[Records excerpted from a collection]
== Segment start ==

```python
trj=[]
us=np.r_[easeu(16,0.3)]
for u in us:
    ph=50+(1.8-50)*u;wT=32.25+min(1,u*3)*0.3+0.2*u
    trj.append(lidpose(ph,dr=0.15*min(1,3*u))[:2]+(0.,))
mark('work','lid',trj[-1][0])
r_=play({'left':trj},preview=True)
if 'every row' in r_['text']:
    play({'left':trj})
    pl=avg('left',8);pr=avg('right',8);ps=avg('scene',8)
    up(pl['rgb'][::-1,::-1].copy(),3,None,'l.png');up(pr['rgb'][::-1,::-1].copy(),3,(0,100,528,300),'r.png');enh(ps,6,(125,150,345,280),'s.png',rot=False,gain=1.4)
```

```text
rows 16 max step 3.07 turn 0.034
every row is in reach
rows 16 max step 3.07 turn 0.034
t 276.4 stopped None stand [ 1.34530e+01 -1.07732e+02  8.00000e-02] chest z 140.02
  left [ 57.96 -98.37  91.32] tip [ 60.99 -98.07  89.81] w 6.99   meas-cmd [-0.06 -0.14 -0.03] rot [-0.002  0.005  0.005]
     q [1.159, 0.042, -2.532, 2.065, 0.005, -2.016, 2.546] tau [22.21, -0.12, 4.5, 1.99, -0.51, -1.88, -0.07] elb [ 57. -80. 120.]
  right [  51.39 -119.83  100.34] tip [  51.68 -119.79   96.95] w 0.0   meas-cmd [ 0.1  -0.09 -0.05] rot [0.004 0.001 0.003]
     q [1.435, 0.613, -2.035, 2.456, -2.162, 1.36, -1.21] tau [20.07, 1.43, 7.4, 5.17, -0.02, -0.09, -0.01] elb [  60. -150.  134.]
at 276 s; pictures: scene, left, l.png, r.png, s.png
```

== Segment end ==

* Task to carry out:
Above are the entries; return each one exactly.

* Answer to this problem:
```python
trj=[]
us=np.r_[easeu(16,0.3)]
for u in us:
    ph=50+(1.8-50)*u;wT=32.25+min(1,u*3)*0.3+0.2*u
    trj.append(lidpose(ph,dr=0.15*min(1,3*u))[:2]+(0.,))
mark('work','lid',trj[-1][0])
r_=play({'left':trj},preview=True)
if 'every row' in r_['text']:
    play({'left':trj})
    pl=avg('left',8);pr=avg('right',8);ps=avg('scene',8)
    up(pl['rgb'][::-1,::-1].copy(),3,None,'l.png');up(pr['rgb'][::-1,::-1].copy(),3,(0,100,528,300),'r.png');enh(ps,6,(125,150,345,280),'s.png',rot=False,gain=1.4)
```

```text
rows 16 max step 3.07 turn 0.034
every row is in reach
rows 16 max step 3.07 turn 0.034
t 276.4 stopped None stand [ 1.34530e+01 -1.07732e+02  8.00000e-02] chest z 140.02
  left [ 57.96 -98.37  91.32] tip [ 60.99 -98.07  89.81] w 6.99   meas-cmd [-0.06 -0.14 -0.03] rot [-0.002  0.005  0.005]
     q [1.159, 0.042, -2.532, 2.065, 0.005, -2.016, 2.546] tau [22.21, -0.12, 4.5, 1.99, -0.51, -1.88, -0.07] elb [ 57. -80. 120.]
  right [  51.39 -119.83  100.34] tip [  51.68 -119.79   96.95] w 0.0   meas-cmd [ 0.1  -0.09 -0.05] rot [0.004 0.001 0.003]
     q [1.435, 0.613, -2.035, 2.456, -2.162, 1.36, -1.21] tau [20.07, 1.43, 7.4, 5.17, -0.02, -0.09, -0.01] elb [  60. -150.  134.]
at 276 s; pictures: scene, left, l.png, r.png, s.png
```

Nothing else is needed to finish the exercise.